I could say that’s all she wrote, my dear,” the doctor said, with the practiced softness of a man who’s spent his life delivering this news as often as delivering babies. “But there is some tissue we should remove. We can perform a dilation and curettage in the palace surgical theater, unless of course you’d prefer the medicinal option, which involves taking a pill and then waiting…”
As he talked, I simply stared, watching his mouth move, hearing him, believing his words, but hardly comprehending them. My pregnancy had happened in the first place because a hundred infinitesimal things happened to go exactly right. How cruel that all that magic could be undone in one split second.

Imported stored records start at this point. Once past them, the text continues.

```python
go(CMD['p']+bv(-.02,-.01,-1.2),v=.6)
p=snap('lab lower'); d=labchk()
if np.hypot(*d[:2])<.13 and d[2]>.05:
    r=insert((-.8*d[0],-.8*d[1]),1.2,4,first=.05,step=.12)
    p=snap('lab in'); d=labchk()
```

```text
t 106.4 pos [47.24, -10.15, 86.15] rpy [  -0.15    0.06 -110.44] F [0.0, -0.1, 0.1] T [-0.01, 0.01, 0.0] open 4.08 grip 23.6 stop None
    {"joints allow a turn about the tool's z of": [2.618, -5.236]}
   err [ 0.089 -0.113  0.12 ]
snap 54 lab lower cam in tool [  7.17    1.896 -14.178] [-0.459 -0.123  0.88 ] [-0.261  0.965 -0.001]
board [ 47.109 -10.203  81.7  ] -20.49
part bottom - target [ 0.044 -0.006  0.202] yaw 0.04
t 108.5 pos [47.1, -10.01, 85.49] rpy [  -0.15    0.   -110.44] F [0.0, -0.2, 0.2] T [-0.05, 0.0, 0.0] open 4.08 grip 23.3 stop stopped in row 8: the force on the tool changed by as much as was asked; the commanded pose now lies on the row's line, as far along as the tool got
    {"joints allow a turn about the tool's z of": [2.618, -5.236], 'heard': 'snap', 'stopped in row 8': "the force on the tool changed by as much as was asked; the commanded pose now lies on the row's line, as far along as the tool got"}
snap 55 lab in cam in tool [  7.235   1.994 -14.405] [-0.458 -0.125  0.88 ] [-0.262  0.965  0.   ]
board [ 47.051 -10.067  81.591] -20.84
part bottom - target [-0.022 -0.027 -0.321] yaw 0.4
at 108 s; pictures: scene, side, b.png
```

I realized the doctor had stopped speaking and was now looking expectantly at me. His eyes went to Nick, as if to ask whether the decision was being abdicated to my husband. Nick put a comforting hand over mine. “Are you up for this? Do you want to decide, or do you need a minute?”
I squeezed my eyes shut and put my hands over my abdomen. I had just slipped into a rhythm of seeing this as a stroke of biological luck rather than a shock. That little spark of life had made its way into my heart, and now it was gone—and yet not, because part of it still clung to me, and I wanted to reciprocate. Even for an extra second. I’m sorry, I thought as deeply into my body as I could, as if it were listening. I’m sorry it took so long to want you. I’m sorry I couldn’t tell you we were happy.
“Your Royal Highness?” the doctor asked, possibly of either one of us. “Shall we prepare the surgical room?”
I curled in a ball in the bed, one hand in Nick’s, the other still on my belly. I imagined that I was protecting it one last time, this little piece of us that we’d never have again. It had known when to join us. Maybe it had known when to go, too.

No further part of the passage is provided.